Я часто думала об этом случае после и понимала, что в более старшем возрасте я бы так не поступила, но тогда во мне играла обида на маму, непокорность, желание оставить последнее слово за собой, сделать маме больно.
Я освободила рюкзак от учебников, закинула в него пару кофт, телефон, плеер, забрала пару фотографий папы, Глэна и Сади, и, забросив рюкзак на плечи, открыла окно. Неужели мама действительно не думала о том, что я могу сбежать? Моя комната на втором этаже, а это значит, что выбраться на улицу не составляет большого труда.
Я не знала, куда именно мне идти, но оставаться дома я не хотела. Друзей у меня никогда не было, денег тоже было немного. Я шла, куда глаза глядят, и сама не заметила, как дошла до леса. Здесь город заканчивался, дальше была дорога до Хаммонда и густой лес. Идея идти вдоль дороги казалась мне более опасной, чем пойти по лесу, поэтому я выбрала второй вариант. Я всегда хорошо ориентировалась в лесу, поэтому достаточно долго успешно справлялась, однако через пару часов я поняла, что погорячилась.
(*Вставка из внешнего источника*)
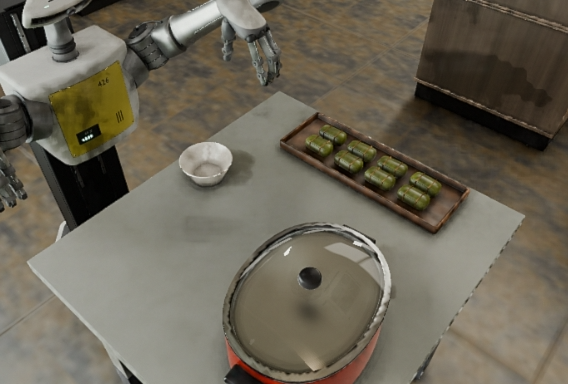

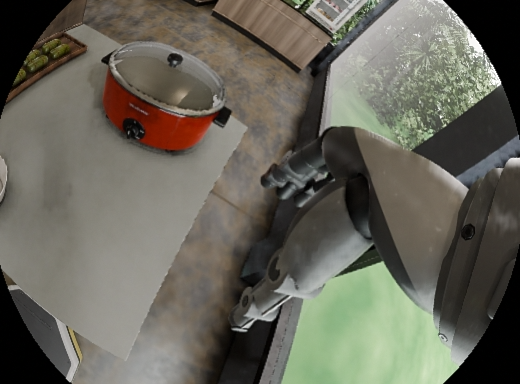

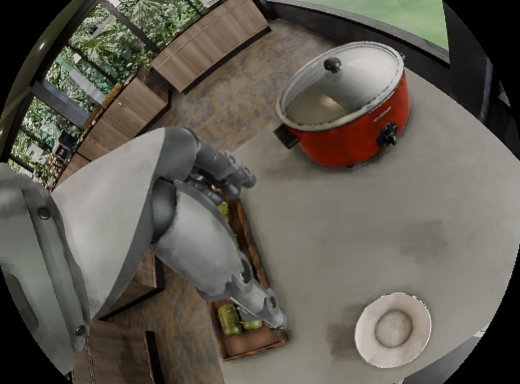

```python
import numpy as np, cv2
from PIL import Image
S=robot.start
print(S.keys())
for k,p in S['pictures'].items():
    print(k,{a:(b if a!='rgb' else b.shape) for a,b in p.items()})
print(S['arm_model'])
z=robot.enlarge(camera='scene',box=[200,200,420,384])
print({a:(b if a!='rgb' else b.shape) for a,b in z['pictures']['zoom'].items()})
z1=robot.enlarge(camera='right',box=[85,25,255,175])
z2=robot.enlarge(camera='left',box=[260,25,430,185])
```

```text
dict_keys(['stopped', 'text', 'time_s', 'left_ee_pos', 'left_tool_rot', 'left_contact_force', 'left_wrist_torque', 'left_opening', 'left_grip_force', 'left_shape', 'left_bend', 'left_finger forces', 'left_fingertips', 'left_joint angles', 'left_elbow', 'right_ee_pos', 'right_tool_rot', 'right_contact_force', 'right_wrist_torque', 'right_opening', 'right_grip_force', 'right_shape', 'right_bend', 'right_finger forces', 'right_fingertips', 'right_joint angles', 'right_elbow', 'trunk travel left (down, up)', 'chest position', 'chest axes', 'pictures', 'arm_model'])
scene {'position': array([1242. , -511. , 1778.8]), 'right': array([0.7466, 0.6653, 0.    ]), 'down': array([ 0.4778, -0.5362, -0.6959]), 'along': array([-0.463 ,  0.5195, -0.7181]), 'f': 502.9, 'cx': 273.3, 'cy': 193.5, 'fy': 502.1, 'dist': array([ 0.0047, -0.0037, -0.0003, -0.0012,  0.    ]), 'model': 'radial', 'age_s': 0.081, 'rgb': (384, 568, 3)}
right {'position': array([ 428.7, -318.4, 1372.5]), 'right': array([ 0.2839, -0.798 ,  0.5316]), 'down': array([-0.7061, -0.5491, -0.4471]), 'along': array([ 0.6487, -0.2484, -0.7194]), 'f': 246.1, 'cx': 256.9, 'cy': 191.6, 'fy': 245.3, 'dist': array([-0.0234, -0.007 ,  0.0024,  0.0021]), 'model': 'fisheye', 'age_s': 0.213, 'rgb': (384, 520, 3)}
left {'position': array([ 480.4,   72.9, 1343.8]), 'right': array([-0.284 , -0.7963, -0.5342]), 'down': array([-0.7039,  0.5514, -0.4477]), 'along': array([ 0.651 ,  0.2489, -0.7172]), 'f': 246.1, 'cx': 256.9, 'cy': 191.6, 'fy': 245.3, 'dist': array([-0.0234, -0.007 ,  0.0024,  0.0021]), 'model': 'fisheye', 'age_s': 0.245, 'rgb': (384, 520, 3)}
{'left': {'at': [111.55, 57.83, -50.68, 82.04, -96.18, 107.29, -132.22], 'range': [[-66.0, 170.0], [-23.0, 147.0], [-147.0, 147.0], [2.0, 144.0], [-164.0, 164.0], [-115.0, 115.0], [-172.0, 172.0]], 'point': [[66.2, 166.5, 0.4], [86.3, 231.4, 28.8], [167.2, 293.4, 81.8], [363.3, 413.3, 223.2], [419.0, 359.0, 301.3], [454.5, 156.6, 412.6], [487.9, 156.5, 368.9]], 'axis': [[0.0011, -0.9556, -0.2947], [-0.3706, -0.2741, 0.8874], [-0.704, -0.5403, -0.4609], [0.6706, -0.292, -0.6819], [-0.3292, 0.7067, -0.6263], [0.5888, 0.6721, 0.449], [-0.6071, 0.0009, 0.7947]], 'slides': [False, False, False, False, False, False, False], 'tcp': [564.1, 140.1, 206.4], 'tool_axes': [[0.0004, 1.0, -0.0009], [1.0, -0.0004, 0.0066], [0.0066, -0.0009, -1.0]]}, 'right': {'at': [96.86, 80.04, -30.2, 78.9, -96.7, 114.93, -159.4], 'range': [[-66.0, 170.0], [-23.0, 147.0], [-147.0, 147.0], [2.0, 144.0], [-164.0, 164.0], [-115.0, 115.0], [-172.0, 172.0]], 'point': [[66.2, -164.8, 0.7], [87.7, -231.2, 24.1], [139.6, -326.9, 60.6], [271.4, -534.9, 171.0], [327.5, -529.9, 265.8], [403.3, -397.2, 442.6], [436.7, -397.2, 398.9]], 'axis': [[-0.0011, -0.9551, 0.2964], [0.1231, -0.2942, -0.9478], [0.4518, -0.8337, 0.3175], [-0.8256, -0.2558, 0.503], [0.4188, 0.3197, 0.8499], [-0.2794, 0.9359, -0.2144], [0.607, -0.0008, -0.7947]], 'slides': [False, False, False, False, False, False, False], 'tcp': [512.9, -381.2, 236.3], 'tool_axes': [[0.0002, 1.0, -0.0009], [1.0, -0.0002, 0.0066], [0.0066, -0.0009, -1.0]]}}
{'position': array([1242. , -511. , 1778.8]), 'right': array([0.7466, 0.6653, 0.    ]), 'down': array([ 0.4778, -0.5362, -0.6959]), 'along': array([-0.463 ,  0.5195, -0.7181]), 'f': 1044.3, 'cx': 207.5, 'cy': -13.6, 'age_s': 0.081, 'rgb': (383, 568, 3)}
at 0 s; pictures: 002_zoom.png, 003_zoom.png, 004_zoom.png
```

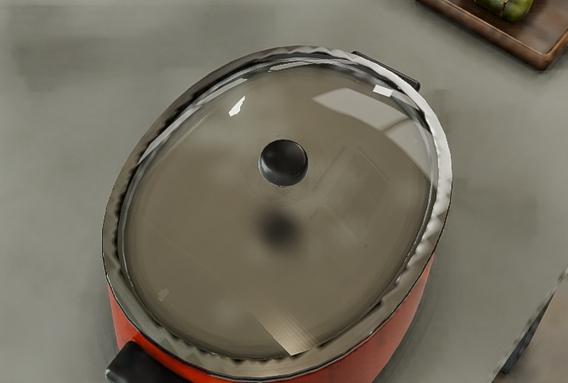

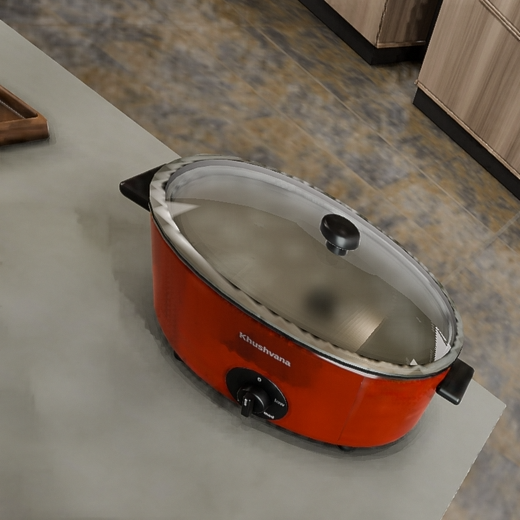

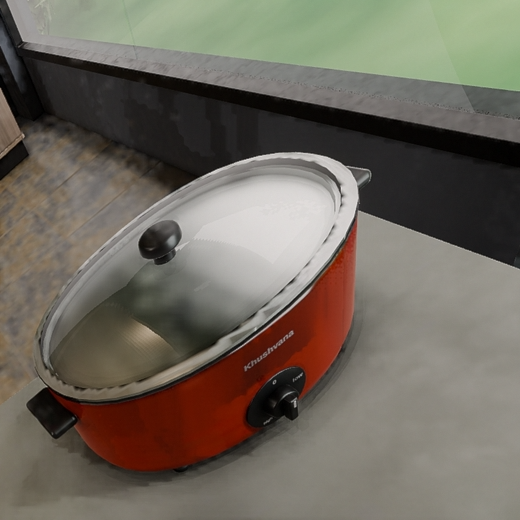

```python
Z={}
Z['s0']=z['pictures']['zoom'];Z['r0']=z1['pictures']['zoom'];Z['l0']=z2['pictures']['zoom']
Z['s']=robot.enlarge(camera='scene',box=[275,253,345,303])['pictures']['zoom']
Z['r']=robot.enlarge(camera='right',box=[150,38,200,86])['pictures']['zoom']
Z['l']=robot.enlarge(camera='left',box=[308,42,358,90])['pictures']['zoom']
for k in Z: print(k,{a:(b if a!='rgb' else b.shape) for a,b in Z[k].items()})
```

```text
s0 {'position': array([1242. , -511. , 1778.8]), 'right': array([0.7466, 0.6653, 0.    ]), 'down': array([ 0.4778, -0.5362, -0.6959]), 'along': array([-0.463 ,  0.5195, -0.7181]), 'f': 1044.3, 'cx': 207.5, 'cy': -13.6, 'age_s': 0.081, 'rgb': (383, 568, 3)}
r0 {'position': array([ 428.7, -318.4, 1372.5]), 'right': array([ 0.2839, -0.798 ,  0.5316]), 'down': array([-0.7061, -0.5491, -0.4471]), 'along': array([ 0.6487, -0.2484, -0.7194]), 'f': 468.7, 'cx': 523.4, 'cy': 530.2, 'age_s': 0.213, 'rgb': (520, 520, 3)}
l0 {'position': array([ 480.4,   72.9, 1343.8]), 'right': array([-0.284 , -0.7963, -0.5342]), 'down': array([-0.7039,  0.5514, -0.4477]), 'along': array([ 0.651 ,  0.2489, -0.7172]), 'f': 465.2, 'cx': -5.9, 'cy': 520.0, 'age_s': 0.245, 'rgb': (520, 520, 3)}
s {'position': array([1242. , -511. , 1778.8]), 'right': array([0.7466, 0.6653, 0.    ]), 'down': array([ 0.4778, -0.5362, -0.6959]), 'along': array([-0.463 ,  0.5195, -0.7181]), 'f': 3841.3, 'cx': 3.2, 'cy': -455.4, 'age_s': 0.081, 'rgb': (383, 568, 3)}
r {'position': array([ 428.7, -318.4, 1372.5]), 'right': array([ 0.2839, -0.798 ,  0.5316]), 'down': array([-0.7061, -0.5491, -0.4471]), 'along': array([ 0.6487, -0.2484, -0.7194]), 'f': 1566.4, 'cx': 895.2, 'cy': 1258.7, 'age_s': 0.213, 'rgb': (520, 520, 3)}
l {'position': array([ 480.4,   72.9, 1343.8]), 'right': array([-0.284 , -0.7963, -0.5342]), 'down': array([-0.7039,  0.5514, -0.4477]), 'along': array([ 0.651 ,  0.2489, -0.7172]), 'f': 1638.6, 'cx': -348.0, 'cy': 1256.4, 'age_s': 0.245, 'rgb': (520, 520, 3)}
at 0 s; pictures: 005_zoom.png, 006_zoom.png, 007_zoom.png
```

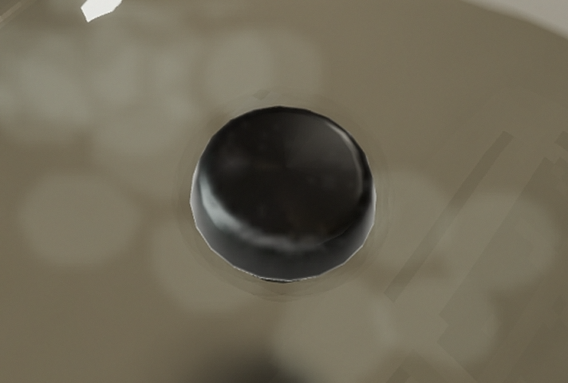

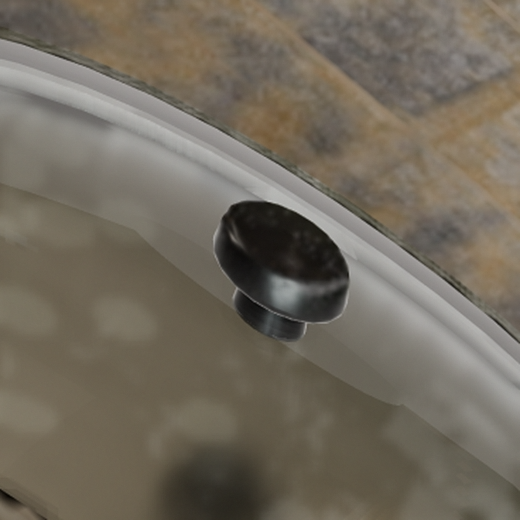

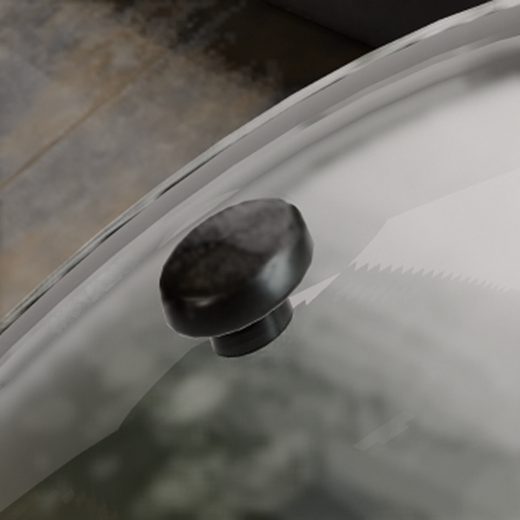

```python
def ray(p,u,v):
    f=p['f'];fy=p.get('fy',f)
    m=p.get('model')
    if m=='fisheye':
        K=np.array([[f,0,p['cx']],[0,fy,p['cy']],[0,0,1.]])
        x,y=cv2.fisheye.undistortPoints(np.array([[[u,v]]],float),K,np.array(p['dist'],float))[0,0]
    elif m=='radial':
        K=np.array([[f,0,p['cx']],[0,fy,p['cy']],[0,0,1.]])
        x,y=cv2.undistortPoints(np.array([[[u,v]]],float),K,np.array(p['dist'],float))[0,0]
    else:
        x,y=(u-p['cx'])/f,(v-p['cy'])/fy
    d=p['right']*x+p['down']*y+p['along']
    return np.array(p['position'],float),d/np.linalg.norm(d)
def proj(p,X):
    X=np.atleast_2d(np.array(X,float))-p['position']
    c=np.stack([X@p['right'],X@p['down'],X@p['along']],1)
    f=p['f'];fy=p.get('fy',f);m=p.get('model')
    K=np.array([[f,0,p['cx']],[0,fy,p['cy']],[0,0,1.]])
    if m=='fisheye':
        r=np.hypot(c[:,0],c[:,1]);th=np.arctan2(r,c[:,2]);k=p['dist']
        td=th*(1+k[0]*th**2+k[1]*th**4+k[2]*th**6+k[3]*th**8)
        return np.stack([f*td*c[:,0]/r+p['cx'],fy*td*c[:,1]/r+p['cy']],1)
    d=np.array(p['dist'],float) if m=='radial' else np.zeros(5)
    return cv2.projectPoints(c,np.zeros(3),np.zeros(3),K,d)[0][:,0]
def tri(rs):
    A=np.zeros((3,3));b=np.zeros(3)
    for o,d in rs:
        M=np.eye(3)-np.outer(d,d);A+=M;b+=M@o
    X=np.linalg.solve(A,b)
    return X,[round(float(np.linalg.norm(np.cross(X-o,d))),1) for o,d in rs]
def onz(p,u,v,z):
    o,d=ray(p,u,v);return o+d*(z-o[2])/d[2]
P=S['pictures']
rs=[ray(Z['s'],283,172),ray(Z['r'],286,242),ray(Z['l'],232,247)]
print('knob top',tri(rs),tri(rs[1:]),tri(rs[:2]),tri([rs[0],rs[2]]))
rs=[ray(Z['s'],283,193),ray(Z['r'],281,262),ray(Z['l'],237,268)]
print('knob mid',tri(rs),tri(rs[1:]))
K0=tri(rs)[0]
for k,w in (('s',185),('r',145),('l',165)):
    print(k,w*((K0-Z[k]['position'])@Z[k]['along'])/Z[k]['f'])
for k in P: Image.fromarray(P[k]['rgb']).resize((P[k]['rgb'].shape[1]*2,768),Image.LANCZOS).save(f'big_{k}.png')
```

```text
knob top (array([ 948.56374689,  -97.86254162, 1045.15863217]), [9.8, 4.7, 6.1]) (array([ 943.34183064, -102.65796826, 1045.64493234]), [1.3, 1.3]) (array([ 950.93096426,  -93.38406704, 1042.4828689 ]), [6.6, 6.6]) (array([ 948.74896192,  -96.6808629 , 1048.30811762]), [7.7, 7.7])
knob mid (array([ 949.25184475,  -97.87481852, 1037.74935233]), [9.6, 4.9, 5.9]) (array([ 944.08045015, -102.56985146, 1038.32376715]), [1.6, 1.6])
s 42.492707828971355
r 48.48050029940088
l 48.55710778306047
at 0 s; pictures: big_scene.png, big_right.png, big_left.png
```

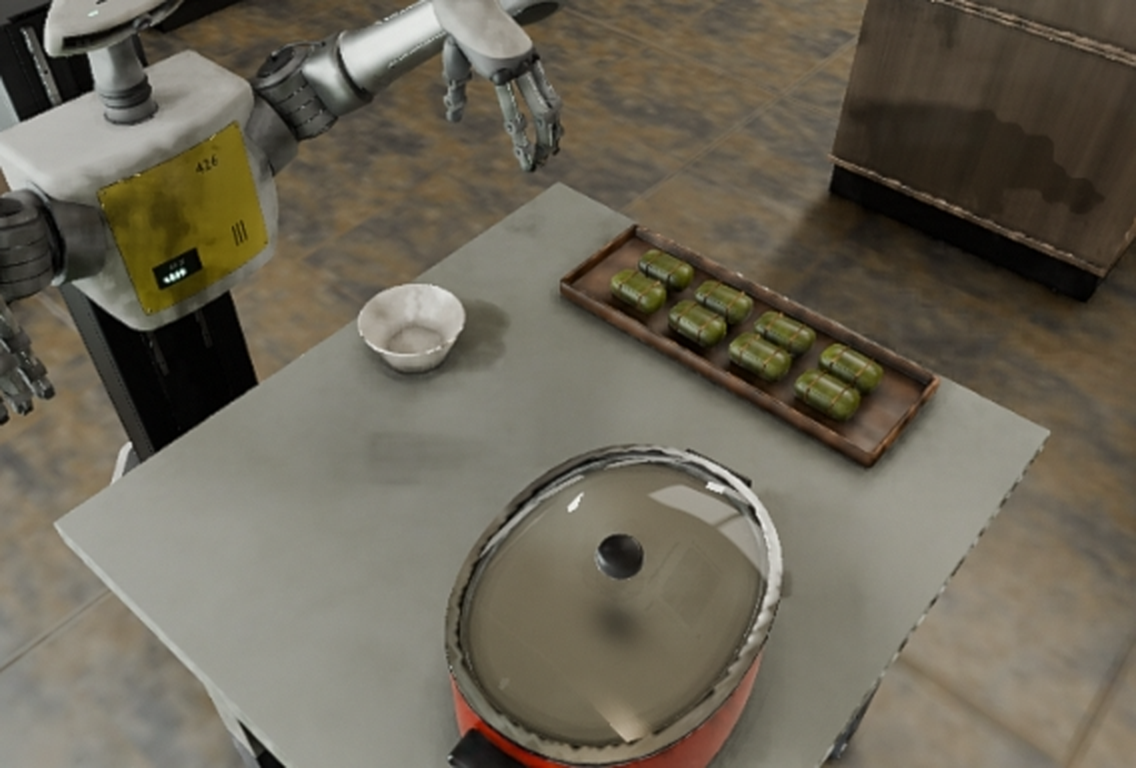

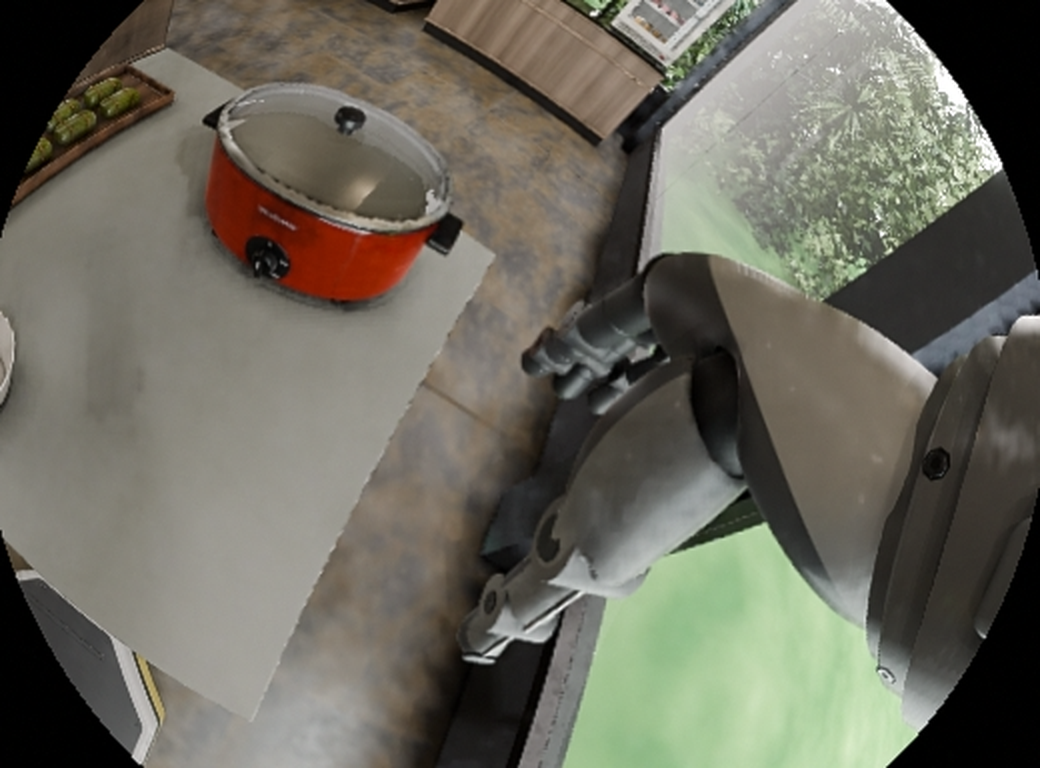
Я не смогу жить в этом лесу вечно, а идти мне больше некуда. Рано или поздно придётся вернуться домой. Я боялась этого. Смогу ли я посмотреть маме в глаза? Смогу ли потом жить с ней по-прежнему? Хотя мы пережили уже достаточно много.
Когда начало темнеть, я испугалась не на шутку. Мне больше не хотелось строить из себя смелого борца за справедливость, но возвращаться домой было стыдно. Ночь выдалась невероятно холодной, я даже не знала, чего мне хотелось больше: согреться или поесть, благо вода у меня была с собой, но она закончилась тоже быстро. Как только рассвело, я пошла обратно. Будь что будет. Домой я вернулась к вечеру. Как только подошла, увидела полицейскую машину, десяток незнакомых человек. Моя мать подняла на ноги всех, обратилась в полицию, организовала поисковые группы.
Когда мама меня увидела, она улыбнулась и не произнесла ни слова. Я вошла в дом, обняла сестру и брата, поднялась в комнату и упала на кровать, ведь устала не на шутку. Когда полиция и волонтёры уехали, мама вернулась домой, а вместе с ней пришёл и Хикс. Он молча прошёл по моей комнате и положил на прикроватную тумбу браслет. Когда-то мы обменялись одинаковыми браслетами в знак вечной дружбы.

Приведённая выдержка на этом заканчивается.